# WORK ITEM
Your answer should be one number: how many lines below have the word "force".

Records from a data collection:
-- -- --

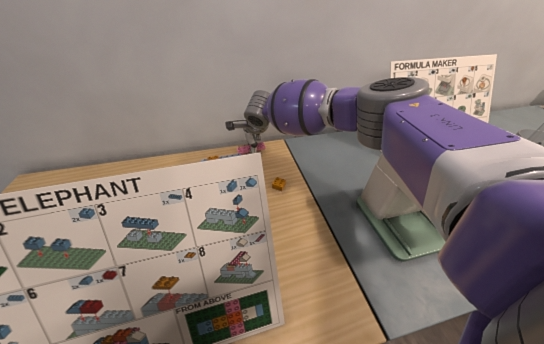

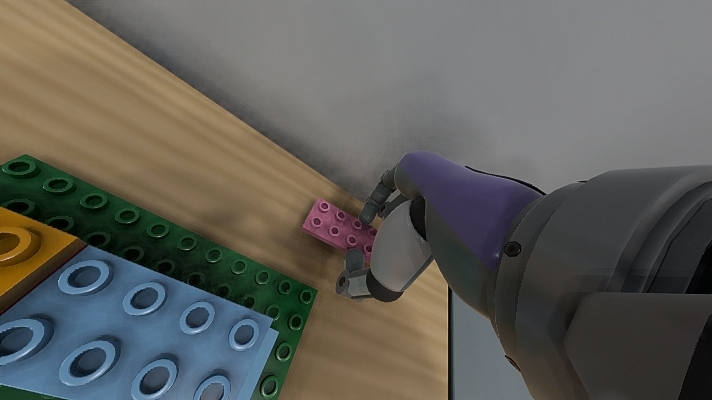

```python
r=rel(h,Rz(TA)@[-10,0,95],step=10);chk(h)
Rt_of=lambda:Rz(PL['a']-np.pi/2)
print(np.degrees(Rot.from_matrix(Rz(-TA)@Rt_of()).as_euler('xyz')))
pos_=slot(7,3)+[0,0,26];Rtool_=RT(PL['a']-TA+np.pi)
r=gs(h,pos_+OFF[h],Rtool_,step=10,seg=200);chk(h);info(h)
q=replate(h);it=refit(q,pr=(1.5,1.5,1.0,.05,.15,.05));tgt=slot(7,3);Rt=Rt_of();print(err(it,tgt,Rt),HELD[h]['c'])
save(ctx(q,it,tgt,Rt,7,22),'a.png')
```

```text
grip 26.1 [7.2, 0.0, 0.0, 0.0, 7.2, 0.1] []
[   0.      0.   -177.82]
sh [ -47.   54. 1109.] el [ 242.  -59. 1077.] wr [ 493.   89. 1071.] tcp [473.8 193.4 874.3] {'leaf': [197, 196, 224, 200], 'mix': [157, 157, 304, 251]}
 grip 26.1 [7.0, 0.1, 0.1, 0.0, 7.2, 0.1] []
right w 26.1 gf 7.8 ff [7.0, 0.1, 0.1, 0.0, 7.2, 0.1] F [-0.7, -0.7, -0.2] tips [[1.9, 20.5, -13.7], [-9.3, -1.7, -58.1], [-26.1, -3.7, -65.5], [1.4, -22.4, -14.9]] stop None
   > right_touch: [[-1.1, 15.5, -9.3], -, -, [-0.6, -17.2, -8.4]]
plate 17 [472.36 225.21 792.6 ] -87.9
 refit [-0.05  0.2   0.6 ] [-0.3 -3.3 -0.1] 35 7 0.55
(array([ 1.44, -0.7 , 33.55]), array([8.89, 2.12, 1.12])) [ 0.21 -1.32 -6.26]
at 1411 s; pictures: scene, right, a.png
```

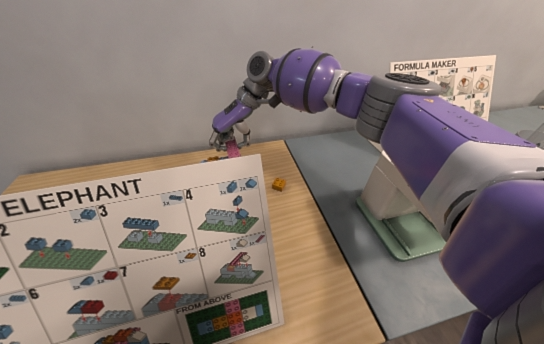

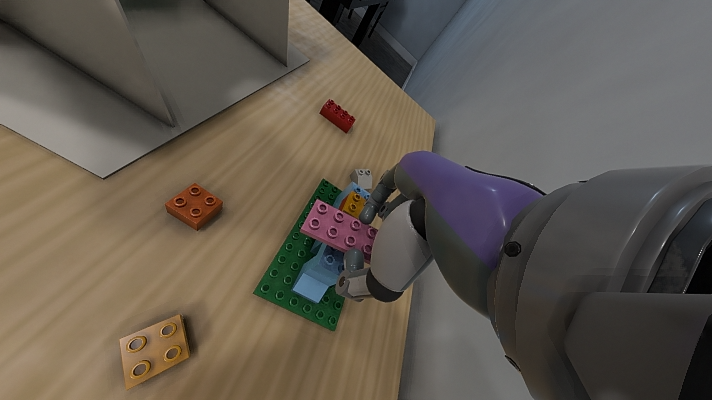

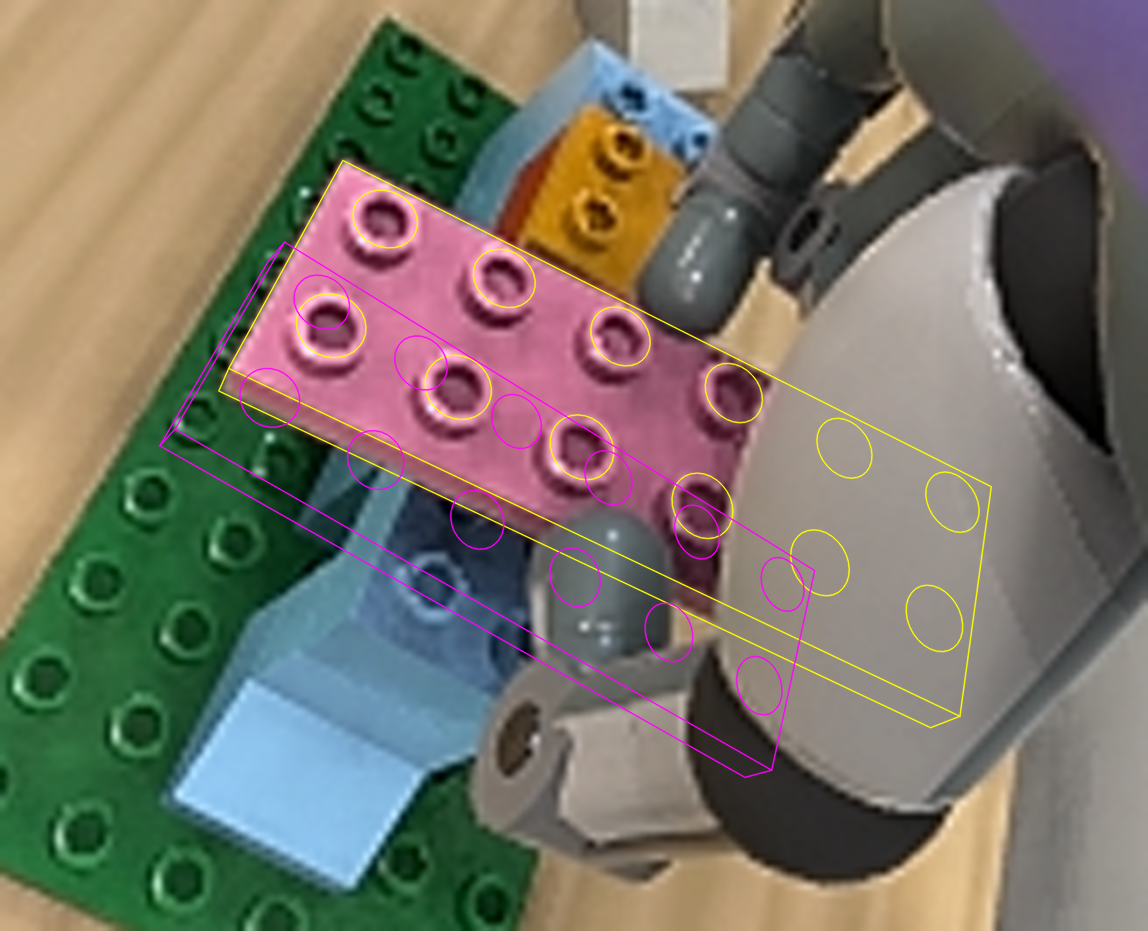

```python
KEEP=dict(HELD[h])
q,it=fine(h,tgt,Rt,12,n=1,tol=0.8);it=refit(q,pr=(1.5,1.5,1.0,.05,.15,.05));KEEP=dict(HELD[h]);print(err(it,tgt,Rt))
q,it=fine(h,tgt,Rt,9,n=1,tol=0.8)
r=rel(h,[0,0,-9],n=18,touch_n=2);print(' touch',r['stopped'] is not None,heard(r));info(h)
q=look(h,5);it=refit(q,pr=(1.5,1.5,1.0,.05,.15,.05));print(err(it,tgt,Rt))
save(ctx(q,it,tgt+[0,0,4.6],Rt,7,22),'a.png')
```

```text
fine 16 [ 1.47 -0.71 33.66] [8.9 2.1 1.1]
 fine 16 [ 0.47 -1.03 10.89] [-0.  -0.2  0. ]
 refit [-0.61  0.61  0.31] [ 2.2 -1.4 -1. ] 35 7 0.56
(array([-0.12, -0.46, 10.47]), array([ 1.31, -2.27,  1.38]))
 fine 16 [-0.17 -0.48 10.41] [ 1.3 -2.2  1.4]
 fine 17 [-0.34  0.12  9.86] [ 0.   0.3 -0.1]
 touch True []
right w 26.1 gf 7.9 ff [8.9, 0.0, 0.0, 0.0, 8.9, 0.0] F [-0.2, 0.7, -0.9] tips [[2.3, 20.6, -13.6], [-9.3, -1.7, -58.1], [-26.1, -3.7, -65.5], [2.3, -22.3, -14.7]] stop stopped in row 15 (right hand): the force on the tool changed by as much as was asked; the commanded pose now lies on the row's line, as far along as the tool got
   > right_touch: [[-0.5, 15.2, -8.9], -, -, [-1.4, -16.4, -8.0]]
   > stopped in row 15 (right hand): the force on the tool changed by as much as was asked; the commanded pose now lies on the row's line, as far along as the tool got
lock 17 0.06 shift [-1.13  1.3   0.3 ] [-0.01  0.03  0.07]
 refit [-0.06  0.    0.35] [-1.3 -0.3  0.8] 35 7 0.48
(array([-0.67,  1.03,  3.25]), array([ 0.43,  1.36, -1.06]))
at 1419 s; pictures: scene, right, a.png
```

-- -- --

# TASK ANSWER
2